Hay alimentos que llevan años asociados a la salud cardiovascular, a la digestión o al envejecimiento saludable. Ahora, un nuevo estudio apunta a que también podrían ser buenos aliados para los pulmones. Investigadores de Edith Cowan University han observado que las personas que consumen más vitamina K1, presente en verduras de hoja verde como espinacas, col rizada o brócoli, presentan mejor función pulmonar y menos riesgo de desarrollar EPOC, una enfermedad respiratoria crónica que dificulta cada vez más la respiración con el paso del tiempo. No se trata de una cura ni de una protección absoluta, pero sí de una pista esperanzadora: un gesto tan sencillo como llenar un poco más el plato de verde podría ayudar a cuidar la salud pulmonar a largo plazo.
Qué encontraron
El estudio siguió durante diez años a más de 179.000 adultos. Al analizar sus hábitos alimentarios, los investigadores observaron que quienes consumían más vitamina K1 tenían una probabilidad menor de desarrollar enfermedad pulmonar obstructiva crónica, conocida como EPOC.
«Una ración extra de hojas verdes como la col rizada, alrededor de una taza y media o dos al día, es una manera asumible de aumentar la ingesta de vitamina K1”.
En concreto, el grupo con mayor consumo presentó alrededor de un 16% menos de riesgo que quienes ingerían menos. Además, también mostraban una mejor capacidad pulmonar, es decir, una mayor habilidad para almacenar y movilizar aire, una señal importante de buena salud respiratoria.

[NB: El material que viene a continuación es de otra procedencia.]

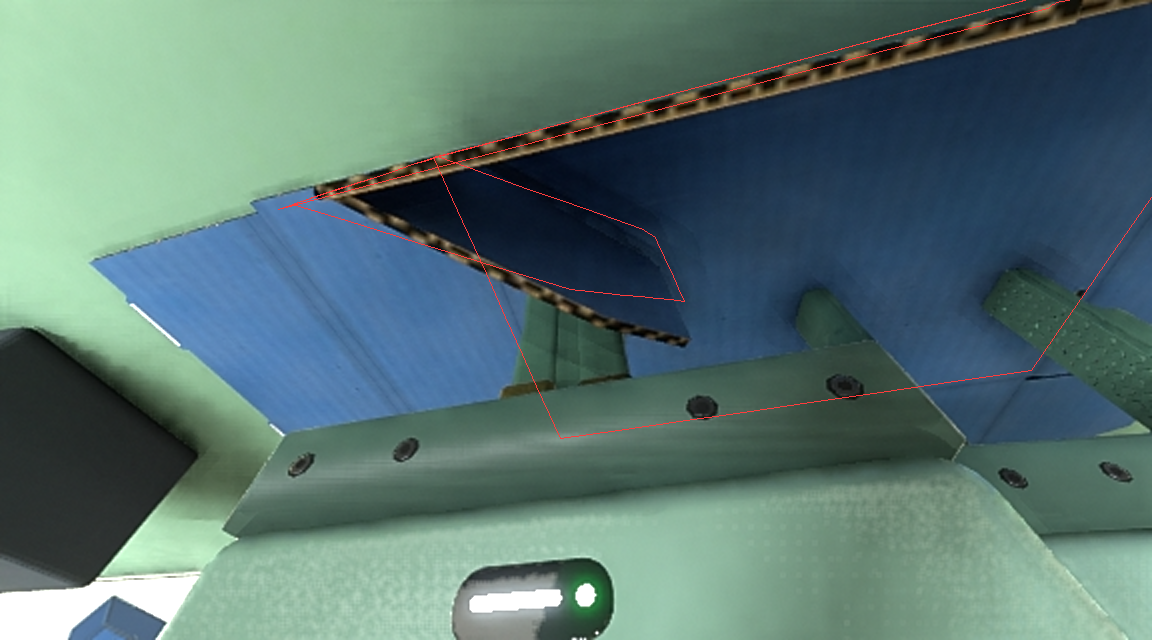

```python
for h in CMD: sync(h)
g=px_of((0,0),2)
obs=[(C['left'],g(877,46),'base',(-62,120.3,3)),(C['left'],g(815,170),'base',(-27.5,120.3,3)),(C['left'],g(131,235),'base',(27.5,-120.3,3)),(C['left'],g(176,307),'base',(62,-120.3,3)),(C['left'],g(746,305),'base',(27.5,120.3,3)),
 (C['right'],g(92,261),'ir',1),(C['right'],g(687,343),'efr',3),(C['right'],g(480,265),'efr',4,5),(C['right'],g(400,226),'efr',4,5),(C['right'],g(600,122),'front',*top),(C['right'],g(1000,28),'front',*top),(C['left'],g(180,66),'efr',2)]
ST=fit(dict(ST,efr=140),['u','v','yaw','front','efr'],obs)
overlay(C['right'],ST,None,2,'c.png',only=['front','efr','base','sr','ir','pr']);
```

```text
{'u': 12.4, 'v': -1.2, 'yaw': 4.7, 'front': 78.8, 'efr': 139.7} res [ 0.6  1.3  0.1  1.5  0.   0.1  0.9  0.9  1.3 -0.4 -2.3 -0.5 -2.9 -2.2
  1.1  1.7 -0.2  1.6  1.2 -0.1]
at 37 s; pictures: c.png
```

Los autores compararon también las dos formas principales de vitamina K en la dieta. La K1, presente sobre todo en verduras de hoja verde, fue la que mostró la asociación más clara con la protección frente a la EPOC.

Un estudio relaciona las verduras de hoja verde con un menor riesgo de enfermedad pulmonar crónica
Por qué importa
Los investigadores creen que una de las explicaciones posibles está en el papel de la vitamina K en la activación de proteínas que ayudan a proteger las fibras elásticas del pulmón. Estas estructuras son esenciales para que los pulmones puedan expandirse y contraerse bien al respirar.
El investigador Chengfeng Li resumió así los resultados: “Hicimos seguimiento a más de 179.000 adultos durante una década y vimos que las personas que consumían más verduras de hoja verde ricas en vitamina K1 tenían mejor función pulmonar y menos probabilidades de desarrollar EPOC”. También añadió que “una ración extra de hojas verdes como la col rizada, alrededor de una taza y media o dos al día, es una manera asumible de aumentar la ingesta de vitamina K1”.
El estudio no encontró relación entre la vitamina K y el asma, lo que sugiere que este nutriente podría ser más relevante para el daño pulmonar progresivo que para enfermedades respiratorias de tipo alérgico.
En un terreno en el que muchas veces se habla solo de factores de riesgo, también empiezan a aparecer hábitos cotidianos que podrían sumar protección. Y aunque dejar de fumar sigue siendo la medida más importante para cuidar los pulmones, la ciencia sugiere que una dieta saludable también puede aportar su parte.